Salt Lake City and County Building, アメリカ合衆国ソルトレイクシティ中心部にある市庁舎。
ソルトレイクシティ市・郡庁舎は、ダウンタウンにあるロマネスク・リバイバル様式の行政庁舎で、高さ78メートルの時計塔が特徴です。外壁は丁寧に加工された石と精巧な石積みの細部で覆われ、広場に堂々とした存在感を示しています。
この建物は1891年から1894年にかけて建設され、1896年のユタ州昇格から1915年に現在の州会議事堂が開庁するまで、州の一時的な政府の中枢として機能しました。その役割は20年以上にわたり、その後、郡と市の共同行政機能へと移行しました。

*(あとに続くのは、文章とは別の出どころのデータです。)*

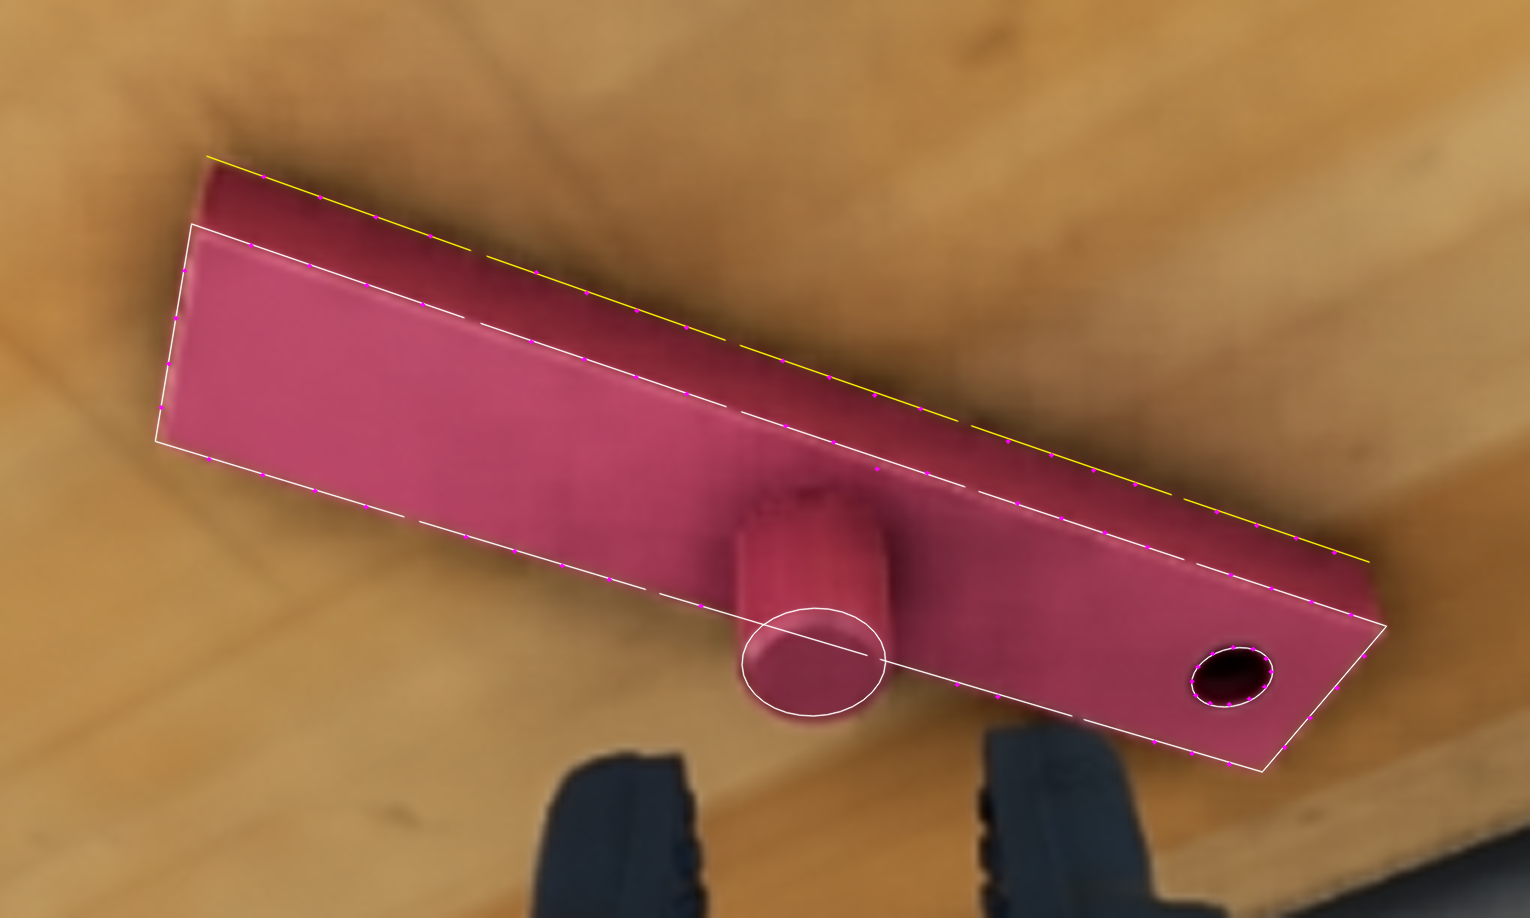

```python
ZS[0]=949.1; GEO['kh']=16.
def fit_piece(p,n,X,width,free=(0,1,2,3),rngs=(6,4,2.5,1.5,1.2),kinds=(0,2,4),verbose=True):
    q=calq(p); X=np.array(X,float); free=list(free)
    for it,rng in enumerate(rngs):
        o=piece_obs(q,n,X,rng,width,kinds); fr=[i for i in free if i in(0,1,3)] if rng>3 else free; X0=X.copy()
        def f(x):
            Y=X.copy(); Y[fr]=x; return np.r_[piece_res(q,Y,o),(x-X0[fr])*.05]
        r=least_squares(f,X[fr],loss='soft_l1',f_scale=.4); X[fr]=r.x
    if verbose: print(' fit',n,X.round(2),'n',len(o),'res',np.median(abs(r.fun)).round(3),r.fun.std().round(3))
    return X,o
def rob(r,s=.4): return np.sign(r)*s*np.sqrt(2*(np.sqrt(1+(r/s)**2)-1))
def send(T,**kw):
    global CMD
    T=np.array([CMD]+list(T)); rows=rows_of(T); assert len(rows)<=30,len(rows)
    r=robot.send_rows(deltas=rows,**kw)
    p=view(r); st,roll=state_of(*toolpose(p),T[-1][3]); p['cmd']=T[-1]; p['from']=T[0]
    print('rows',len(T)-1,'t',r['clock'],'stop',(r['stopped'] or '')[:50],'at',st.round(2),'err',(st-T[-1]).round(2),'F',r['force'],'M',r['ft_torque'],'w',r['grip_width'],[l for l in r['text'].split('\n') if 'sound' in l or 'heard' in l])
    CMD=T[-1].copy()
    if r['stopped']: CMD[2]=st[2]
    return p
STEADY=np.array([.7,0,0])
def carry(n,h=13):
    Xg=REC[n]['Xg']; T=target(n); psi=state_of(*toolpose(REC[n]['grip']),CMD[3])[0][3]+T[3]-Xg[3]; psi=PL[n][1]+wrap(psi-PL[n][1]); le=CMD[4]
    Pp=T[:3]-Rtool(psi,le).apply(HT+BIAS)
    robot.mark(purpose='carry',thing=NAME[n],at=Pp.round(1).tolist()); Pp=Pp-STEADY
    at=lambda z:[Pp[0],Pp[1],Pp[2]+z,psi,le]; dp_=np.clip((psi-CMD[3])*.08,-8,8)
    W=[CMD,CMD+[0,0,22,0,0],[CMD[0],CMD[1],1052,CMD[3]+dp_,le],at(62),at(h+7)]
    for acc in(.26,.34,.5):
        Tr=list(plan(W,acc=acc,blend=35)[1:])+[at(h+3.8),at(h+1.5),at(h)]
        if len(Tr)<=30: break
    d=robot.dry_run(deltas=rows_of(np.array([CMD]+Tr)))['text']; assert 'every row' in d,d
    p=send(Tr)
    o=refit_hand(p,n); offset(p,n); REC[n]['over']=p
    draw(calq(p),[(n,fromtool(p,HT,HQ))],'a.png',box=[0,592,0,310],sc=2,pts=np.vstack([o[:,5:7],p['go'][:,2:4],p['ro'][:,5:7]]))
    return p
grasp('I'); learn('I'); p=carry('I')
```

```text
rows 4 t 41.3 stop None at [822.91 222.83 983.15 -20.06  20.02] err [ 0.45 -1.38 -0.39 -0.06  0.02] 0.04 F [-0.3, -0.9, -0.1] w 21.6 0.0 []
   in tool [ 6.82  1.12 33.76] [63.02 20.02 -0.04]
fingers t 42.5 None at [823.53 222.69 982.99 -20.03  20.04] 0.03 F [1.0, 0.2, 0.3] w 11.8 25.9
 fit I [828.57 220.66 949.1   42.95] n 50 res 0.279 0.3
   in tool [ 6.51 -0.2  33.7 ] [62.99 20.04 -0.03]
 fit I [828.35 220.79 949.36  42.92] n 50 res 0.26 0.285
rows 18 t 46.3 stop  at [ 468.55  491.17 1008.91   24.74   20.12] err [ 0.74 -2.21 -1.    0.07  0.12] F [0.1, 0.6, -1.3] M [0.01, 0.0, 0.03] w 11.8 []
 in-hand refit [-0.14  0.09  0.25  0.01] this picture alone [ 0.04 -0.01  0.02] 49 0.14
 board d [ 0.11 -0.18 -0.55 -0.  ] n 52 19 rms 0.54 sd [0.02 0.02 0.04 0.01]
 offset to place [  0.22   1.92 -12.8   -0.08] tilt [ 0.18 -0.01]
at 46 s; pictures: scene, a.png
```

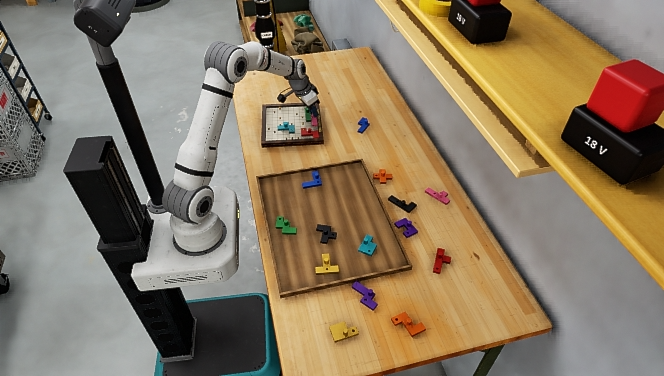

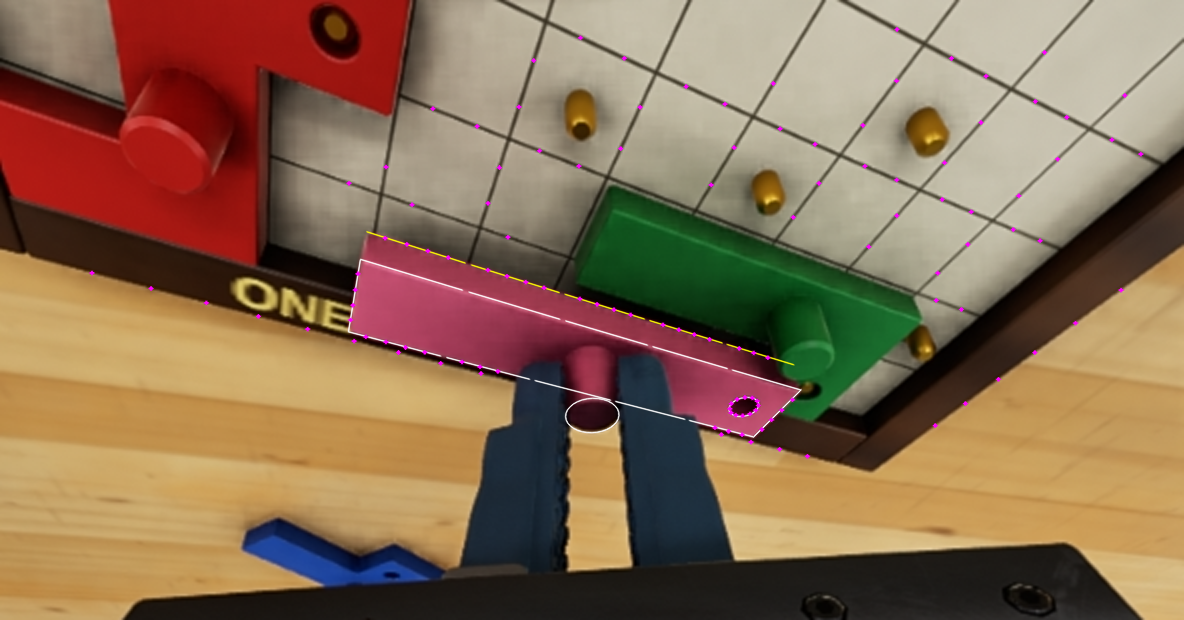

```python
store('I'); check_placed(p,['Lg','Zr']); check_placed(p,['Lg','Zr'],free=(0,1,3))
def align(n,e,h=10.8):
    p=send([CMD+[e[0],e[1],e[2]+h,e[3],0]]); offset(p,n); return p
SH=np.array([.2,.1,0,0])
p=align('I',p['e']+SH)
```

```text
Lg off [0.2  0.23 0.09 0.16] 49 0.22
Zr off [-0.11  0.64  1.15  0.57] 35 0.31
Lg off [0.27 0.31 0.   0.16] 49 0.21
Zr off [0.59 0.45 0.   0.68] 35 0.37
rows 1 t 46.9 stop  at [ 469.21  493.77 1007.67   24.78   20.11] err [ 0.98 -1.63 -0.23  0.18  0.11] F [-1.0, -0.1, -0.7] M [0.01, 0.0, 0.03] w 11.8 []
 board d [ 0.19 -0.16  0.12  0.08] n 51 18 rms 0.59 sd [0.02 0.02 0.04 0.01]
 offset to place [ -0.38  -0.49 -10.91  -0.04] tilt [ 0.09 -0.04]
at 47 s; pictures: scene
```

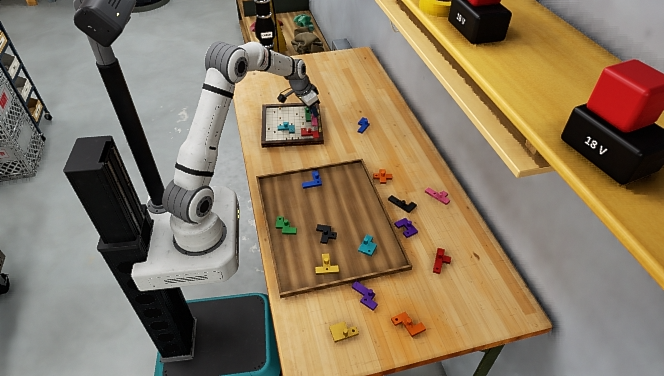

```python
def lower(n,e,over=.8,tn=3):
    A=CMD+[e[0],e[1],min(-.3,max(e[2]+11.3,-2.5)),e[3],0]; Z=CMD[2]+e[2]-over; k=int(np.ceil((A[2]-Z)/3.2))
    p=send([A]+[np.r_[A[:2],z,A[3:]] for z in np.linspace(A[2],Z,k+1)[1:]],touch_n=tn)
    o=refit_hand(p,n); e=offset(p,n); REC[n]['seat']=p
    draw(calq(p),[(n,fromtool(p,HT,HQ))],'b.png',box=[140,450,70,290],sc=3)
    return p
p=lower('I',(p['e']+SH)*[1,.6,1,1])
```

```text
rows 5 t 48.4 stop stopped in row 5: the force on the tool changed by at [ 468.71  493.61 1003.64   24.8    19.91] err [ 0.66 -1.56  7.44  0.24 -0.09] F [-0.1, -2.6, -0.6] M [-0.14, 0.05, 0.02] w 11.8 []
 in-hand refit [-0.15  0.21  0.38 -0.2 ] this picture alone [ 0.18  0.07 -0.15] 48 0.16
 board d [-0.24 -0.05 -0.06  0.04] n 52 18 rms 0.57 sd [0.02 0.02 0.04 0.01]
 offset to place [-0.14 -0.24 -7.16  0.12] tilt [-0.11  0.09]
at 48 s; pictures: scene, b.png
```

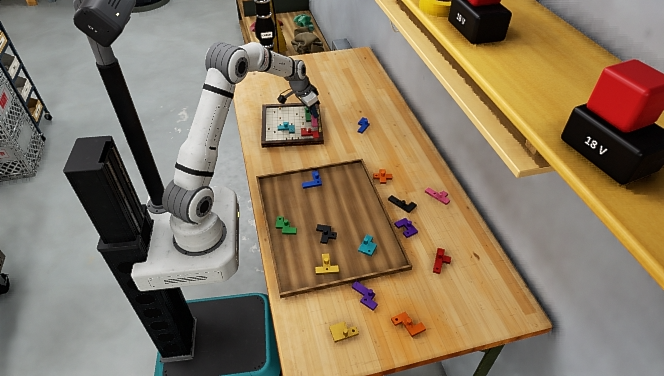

この建物は、ソルトレイクシティの社会的分裂の中から生まれ、その設計は、都市の将来像をめぐる競合する構想を反映した、意図的な建築的アイデンティティを表現しています。今日訪れる人々は、この建物がダウンタウンの広場を支配する様子から、こうした歴史の流れを感じ取ることができます。
この建物は、組織化されたツアーで一般に開放されており、さまざまな部屋や歴史的な情報を見学できます。事前にツアーの開催状況を確認し、営業時間内に訪問することをお勧めします。
1980年代に、この建物は耐震性を高め、本来の外観を復元するための大規模な改修工事を受けました。この大がかりな改修は、この地域でこの種のものとしては最も費用のかかった保存プロジェクトの一つでした。